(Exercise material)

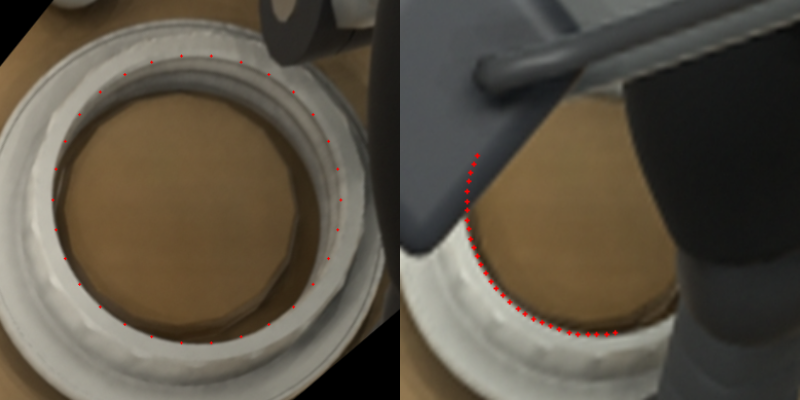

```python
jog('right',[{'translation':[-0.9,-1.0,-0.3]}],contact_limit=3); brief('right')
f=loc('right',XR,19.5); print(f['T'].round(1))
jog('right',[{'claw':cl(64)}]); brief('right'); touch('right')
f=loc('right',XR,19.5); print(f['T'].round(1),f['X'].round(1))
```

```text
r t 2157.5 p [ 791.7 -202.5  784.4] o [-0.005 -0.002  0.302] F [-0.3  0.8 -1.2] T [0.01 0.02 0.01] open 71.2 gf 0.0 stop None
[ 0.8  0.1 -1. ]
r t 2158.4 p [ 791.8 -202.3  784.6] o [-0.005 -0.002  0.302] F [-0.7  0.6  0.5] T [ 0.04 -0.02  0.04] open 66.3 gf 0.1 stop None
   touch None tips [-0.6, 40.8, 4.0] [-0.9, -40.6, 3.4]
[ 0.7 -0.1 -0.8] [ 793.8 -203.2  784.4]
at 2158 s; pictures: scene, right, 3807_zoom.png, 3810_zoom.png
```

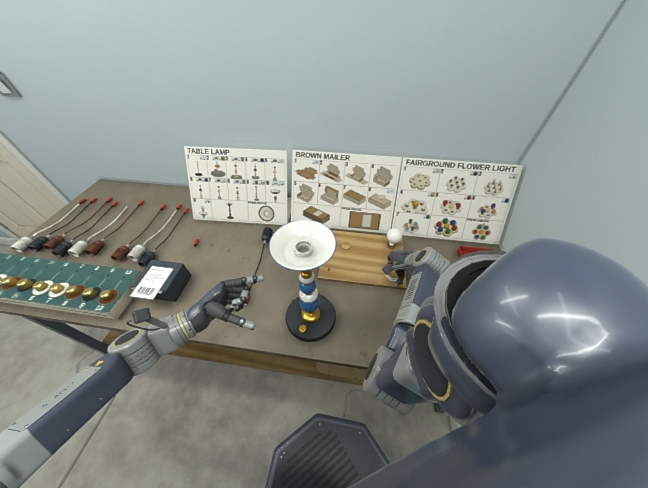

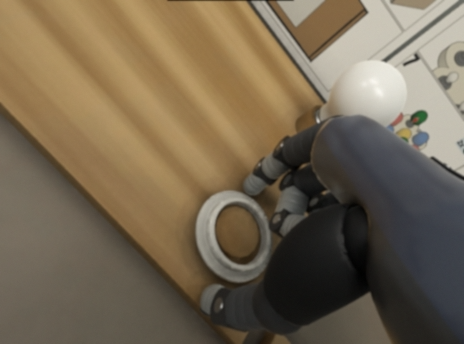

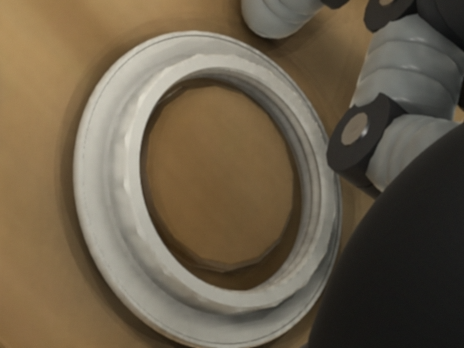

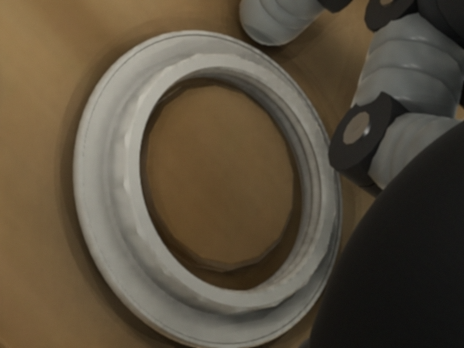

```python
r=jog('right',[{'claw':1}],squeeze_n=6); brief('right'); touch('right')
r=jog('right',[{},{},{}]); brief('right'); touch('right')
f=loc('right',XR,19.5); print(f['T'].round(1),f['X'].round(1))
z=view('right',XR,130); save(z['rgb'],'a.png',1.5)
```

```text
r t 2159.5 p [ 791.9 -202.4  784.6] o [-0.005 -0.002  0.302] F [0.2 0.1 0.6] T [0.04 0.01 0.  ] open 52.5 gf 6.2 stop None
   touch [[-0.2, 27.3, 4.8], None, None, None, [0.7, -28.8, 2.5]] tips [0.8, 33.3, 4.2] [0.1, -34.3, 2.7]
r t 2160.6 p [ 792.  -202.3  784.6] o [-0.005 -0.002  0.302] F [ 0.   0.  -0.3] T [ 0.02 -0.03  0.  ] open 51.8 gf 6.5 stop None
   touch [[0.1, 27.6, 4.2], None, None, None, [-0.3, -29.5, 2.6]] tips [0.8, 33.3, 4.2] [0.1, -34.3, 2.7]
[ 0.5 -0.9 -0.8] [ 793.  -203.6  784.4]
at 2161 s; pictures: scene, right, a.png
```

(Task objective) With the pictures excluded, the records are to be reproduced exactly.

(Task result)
```python
jog('right',[{'translation':[-0.9,-1.0,-0.3]}],contact_limit=3); brief('right')
f=loc('right',XR,19.5); print(f['T'].round(1))
jog('right',[{'claw':cl(64)}]); brief('right'); touch('right')
f=loc('right',XR,19.5); print(f['T'].round(1),f['X'].round(1))
```

```text
r t 2157.5 p [ 791.7 -202.5  784.4] o [-0.005 -0.002  0.302] F [-0.3  0.8 -1.2] T [0.01 0.02 0.01] open 71.2 gf 0.0 stop None
[ 0.8  0.1 -1. ]
r t 2158.4 p [ 791.8 -202.3  784.6] o [-0.005 -0.002  0.302] F [-0.7  0.6  0.5] T [ 0.04 -0.02  0.04] open 66.3 gf 0.1 stop None
   touch None tips [-0.6, 40.8, 4.0] [-0.9, -40.6, 3.4]
[ 0.7 -0.1 -0.8] [ 793.8 -203.2  784.4]
at 2158 s; pictures: scene, right, 3807_zoom.png, 3810_zoom.png
```





```python
r=jog('right',[{'claw':1}],squeeze_n=6); brief('right'); touch('right')
r=jog('right',[{},{},{}]); brief('right'); touch('right')
f=loc('right',XR,19.5); print(f['T'].round(1),f['X'].round(1))
z=view('right',XR,130); save(z['rgb'],'a.png',1.5)
```

```text
r t 2159.5 p [ 791.9 -202.4  784.6] o [-0.005 -0.002  0.302] F [0.2 0.1 0.6] T [0.04 0.01 0.  ] open 52.5 gf 6.2 stop None
   touch [[-0.2, 27.3, 4.8], None, None, None, [0.7, -28.8, 2.5]] tips [0.8, 33.3, 4.2] [0.1, -34.3, 2.7]
r t 2160.6 p [ 792.  -202.3  784.6] o [-0.005 -0.002  0.302] F [ 0.   0.  -0.3] T [ 0.02 -0.03  0.  ] open 51.8 gf 6.5 stop None
   touch [[0.1, 27.6, 4.2], None, None, None, [-0.3, -29.5, 2.6]] tips [0.8, 33.3, 4.2] [0.1, -34.3, 2.7]
[ 0.5 -0.9 -0.8] [ 793.  -203.6  784.4]
at 2161 s; pictures: scene, right, a.png
```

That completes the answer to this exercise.